What to do about basketball
Amid all the other bigger topics here this week — from the Great Revenue Problem to the debate over how best to divide the money to the predictable complaining about the state of college athletics — is the question of what the ACC does about basketball. And particularly men’s basketball.
We can debate about whether the perception surrounding ACC basketball over the past couple of years has been justified — that the conference has been historically down — and we can debate about whether the NCAA tournament selection committee got it right but facts are facts. The ACC, 15 teams deep, has only sent five teams to the tournament in each of the past two seasons. It hasn’t had a No. 1 seed in the tournament since 2019 (when it had three) and only one ACC team (Duke, in 2022) has been better than a No. 4 seed in the past three tournaments.
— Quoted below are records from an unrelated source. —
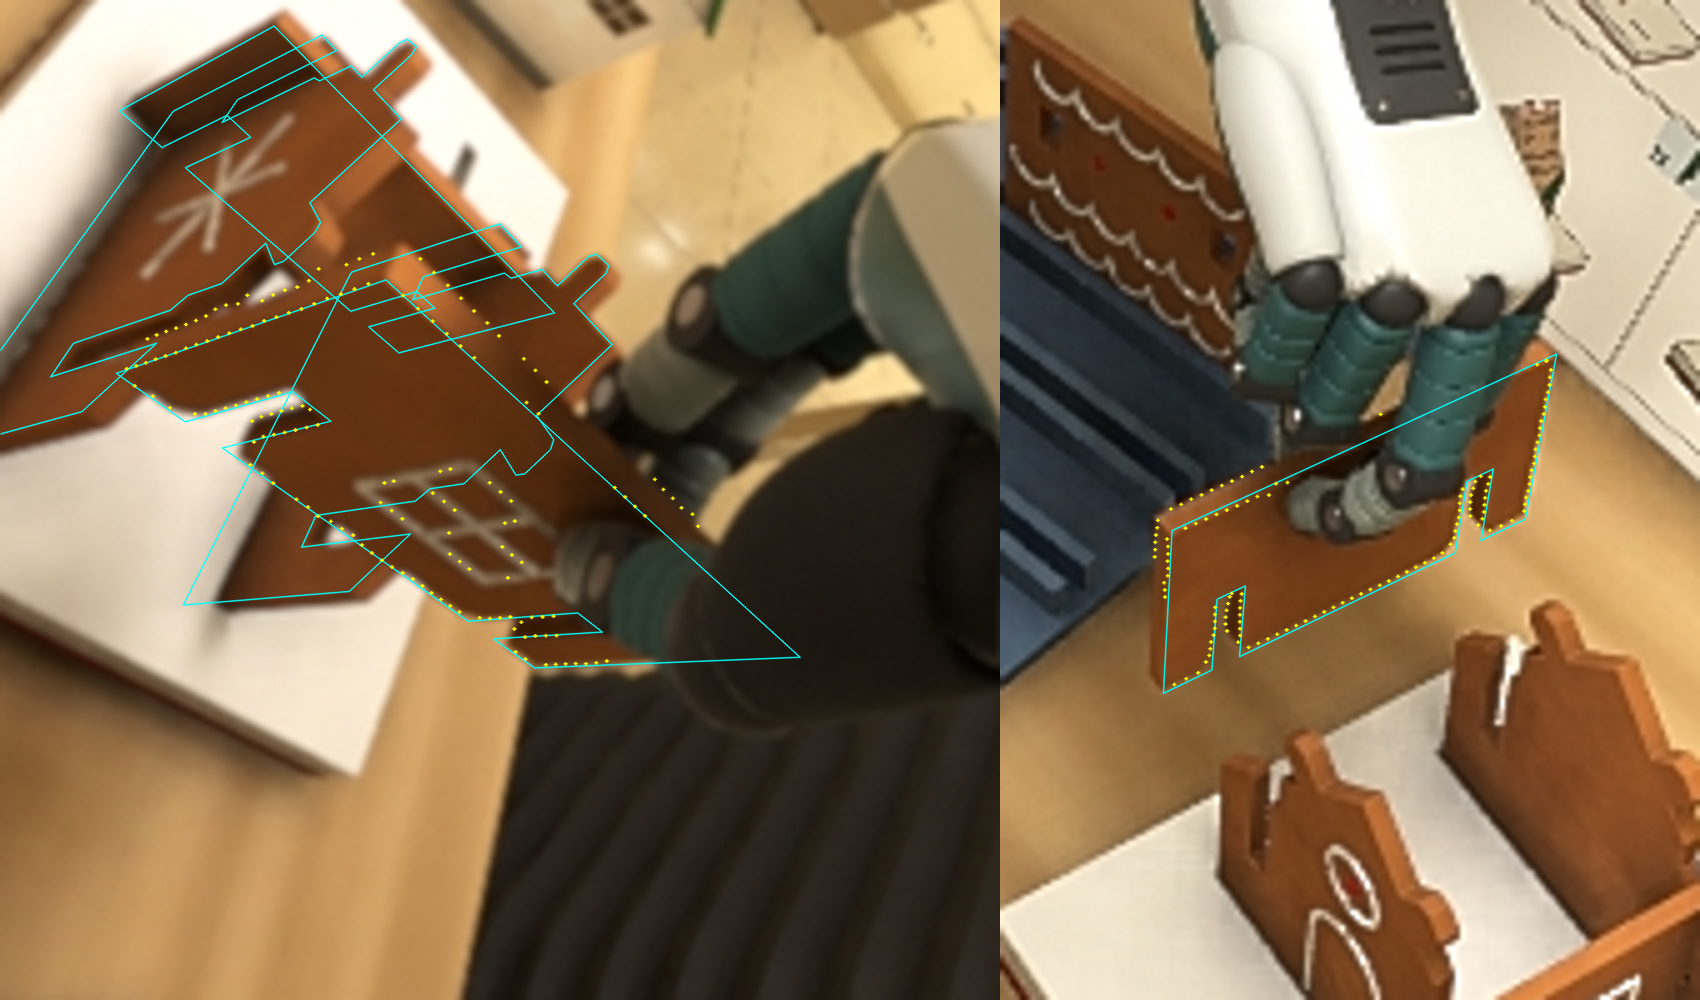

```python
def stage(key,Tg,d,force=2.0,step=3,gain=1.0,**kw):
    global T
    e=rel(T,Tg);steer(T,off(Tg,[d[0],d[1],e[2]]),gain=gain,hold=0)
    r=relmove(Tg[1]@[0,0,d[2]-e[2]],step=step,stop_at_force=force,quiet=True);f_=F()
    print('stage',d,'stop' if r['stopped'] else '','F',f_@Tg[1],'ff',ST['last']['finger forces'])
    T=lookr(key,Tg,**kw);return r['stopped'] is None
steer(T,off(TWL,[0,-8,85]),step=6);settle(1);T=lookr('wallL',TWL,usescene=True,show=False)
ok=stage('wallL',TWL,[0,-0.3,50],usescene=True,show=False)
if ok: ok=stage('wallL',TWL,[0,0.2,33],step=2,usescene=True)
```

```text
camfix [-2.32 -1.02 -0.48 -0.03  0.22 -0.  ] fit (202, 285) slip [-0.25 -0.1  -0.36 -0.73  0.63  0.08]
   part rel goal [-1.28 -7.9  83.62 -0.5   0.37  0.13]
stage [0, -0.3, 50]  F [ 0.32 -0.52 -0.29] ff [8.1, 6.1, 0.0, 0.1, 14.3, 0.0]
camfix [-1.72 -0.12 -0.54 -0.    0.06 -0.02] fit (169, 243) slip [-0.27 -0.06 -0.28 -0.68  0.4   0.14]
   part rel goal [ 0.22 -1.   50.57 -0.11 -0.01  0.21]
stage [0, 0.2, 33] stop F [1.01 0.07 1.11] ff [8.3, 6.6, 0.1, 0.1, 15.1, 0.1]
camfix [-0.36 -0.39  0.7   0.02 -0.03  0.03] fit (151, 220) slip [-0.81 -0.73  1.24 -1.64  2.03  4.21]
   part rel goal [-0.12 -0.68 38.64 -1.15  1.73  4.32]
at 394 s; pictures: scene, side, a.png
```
Yes, Miami made the Final Four this year, and both Duke and UNC did the year before that. Yes, some of the angst surrounding ACC basketball might be a little overwrought, or based on early-season results that perhaps should carry less weight in February and March. But still. The ACC of the past couple years hasn’t been close to the league’s historical standard.
Part of that is reflective of college basketball’s overall decline. The sport, itself, isn’t close to what it was during its 1980s and 90s heyday. Even so, the ACC should have little difficulty retaining its place atop the sport, relative to its peers, and the reality is that the conference has slipped in recent years and is in the midst of something like a post-2020 malaise.
What is it? The coaching turnover certainly has to be part of it.
Roy Williams, Mike Krzyzewski and now Jim Boeheim have all retired in consecutive years. Mike Brey, also a leader among his peers, is now also gone. There’s still plenty of coaching talent to go around, what with Tony Bennett and Jim Larranaga and Leonard Hamilton, and up-and-comers like Mike Young and Steve Forbes — not to mention Jon Scheyer and Hubert Davis — but you don’t lose three members of the Naismith Hall of Fame and not miss a beat.
The on-court talent, too, hasn’t quite been up to standard. And the depth, so long a given in the conference, has gone missing. Last year, the ACC hosted Dan Gavitt, the NCAA’s Senior Vice President of Basketball, at these very meetings. Gavitt provided some insight into why the league only earned five tournament bids, and those in attendance praised his appearance as informative.
And then, two months ago, the ACC again earned only five bids. The conference has been in such a rush in recent years to enhance and emphasize football, and with good reason. That sport, clearly, is the one that most matters to the bottom line. The one that has most mattered to the ACC, though — the one responsible for its growth; the one that allowed it to become the richest conference in the country throughout the 80s and 90s and early 2000s — has floundered.